Limit Your Downside Risk During a Bear Market | ETF Trends

Stocks bounced up and down on Tuesday after the S&P 500 slid into a bear market. Most investors expect the Fed to raise rates by three-quarters of a percentage following its upcoming policy meeting Wednesday.

“This is one of the days where the market is going to have to take a wait-and-see attitude and certainly that’s what seems to be happening in the major indices,” Art Hogan, chief market strategist at National Securities, told CNBC before adding: “We’re really stuck in middle ground here.”

The S&P 500 dropped 3.9% on Monday amid investor fears that major central banks will have to be more aggressive than expected to fight inflation. Data released last week on U.S. consumer prices revealed that inflation reached its highest level in more than 40 years, adding fuel to those concerns.

The S&P has gone down 9.6% so far in June. The index is down 22% from its recent early January peak.

Amid continued volatility, Investors seeking dynamic exposure to markets while limiting their downside exposure may want to consider the Invesco S&P 500® Downside Hedged ETF (PHDG). The actively managed fund seeks to achieve positive total returns in rising or falling markets that are not directly correlated to broad equity or fixed income market returns. PHDG seeks to achieve its investment objective by using a quantitative, rules-based strategy that seeks to obtain returns that exceed the S&P 500 Dynamic VEQTOR Index.
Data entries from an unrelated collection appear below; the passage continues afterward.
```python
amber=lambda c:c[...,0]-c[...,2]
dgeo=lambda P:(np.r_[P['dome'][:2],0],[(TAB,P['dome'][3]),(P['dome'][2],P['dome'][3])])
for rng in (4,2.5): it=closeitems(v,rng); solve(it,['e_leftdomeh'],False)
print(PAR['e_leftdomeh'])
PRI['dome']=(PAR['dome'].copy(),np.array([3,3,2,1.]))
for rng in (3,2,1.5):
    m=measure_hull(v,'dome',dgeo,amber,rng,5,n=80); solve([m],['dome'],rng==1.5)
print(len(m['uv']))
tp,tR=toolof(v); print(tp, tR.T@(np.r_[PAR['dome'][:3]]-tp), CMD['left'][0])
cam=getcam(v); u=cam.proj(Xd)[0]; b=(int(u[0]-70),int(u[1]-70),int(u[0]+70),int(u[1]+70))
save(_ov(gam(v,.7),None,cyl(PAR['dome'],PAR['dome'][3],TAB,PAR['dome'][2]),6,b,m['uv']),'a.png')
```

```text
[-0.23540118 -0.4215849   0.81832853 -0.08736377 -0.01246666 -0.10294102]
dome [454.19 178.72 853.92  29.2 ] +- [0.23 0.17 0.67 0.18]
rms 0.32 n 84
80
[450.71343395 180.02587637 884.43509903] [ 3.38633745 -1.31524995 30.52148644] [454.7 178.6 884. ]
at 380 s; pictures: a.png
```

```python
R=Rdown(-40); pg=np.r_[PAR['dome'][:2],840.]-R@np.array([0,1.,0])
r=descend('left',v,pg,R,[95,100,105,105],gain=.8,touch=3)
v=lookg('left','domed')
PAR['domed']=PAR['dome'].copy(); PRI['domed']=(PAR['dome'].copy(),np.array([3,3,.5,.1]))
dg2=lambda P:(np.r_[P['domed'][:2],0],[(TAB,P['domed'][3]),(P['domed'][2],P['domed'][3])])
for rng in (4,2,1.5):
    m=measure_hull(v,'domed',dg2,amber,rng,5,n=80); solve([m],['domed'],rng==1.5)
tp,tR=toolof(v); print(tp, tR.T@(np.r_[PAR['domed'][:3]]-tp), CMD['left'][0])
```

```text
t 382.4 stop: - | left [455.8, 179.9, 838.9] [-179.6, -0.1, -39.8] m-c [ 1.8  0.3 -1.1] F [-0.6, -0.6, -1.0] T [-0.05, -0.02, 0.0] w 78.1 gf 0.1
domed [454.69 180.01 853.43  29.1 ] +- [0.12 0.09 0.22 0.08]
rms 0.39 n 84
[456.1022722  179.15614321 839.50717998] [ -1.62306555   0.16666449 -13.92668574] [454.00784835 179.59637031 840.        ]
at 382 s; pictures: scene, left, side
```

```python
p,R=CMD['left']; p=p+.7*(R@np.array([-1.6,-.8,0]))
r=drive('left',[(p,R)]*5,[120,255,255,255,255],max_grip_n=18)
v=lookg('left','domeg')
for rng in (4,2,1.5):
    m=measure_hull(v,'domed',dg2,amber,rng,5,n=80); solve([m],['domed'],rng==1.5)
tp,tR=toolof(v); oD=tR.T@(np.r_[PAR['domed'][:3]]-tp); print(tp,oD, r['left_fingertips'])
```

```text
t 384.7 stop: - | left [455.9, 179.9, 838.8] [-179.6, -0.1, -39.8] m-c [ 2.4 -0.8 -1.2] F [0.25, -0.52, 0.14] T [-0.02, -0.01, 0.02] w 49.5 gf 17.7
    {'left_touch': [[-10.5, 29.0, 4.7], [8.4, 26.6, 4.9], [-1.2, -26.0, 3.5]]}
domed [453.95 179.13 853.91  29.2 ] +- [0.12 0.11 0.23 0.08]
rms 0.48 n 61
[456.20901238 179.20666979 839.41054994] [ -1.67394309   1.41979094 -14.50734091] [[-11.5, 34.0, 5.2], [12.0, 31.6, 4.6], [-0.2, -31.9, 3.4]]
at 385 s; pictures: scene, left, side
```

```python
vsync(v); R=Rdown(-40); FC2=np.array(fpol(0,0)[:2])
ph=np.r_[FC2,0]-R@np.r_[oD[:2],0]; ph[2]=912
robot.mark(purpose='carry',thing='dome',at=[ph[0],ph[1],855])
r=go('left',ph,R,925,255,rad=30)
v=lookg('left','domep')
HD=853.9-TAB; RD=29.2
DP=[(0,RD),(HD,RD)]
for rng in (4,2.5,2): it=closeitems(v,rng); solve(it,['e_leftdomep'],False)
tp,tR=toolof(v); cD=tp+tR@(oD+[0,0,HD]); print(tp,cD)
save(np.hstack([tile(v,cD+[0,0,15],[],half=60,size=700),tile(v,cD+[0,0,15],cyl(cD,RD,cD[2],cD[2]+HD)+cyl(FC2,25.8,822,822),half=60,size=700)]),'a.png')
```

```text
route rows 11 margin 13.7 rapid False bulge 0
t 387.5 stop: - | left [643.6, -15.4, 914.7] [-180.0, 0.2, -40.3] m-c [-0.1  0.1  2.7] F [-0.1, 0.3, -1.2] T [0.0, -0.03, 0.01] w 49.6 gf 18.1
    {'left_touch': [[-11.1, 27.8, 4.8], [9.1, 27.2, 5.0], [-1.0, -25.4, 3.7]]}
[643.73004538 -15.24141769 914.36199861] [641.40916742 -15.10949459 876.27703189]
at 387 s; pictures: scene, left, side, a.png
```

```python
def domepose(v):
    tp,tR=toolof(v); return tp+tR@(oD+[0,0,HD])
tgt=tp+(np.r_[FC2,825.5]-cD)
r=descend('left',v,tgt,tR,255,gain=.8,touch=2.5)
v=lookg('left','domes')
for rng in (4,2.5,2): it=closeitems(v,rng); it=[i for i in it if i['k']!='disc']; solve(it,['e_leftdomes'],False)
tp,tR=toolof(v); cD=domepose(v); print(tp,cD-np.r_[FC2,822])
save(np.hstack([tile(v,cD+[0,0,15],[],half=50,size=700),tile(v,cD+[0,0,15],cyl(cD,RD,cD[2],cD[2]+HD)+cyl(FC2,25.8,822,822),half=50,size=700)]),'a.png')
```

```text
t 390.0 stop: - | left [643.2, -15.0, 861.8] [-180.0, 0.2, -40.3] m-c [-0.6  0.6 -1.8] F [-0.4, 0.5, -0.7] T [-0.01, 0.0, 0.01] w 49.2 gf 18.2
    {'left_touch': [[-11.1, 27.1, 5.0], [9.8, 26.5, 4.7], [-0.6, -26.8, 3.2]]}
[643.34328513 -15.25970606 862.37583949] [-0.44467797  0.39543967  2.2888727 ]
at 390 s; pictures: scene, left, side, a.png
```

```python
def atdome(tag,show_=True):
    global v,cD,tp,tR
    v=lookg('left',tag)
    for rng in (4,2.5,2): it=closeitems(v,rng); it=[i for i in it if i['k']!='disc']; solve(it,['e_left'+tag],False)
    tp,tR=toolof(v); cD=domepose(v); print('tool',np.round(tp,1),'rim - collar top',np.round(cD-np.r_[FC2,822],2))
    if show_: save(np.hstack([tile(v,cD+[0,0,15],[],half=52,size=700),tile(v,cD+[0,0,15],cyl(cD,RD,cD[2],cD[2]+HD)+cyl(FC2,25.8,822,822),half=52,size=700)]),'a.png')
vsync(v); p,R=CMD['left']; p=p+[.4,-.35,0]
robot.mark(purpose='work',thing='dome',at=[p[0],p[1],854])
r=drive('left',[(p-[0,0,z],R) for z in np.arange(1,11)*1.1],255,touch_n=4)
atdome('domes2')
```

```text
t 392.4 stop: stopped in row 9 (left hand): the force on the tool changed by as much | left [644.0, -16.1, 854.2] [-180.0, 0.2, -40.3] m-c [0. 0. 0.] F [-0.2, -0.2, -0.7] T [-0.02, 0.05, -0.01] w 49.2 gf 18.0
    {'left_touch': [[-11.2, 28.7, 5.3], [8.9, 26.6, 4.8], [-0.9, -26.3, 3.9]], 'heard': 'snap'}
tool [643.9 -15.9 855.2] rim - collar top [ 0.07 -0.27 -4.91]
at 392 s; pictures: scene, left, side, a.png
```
The index provides investors with broad equity market exposure with an implied volatility hedge by dynamically allocating between equity, volatility, and cash. The index allows investors to receive exposure to the equity and volatility of the S&P 500 Index in a dynamic framework.

Since its inception in December 2012, PHDG has outperformed the S&P 500 by more than 134 percentage points.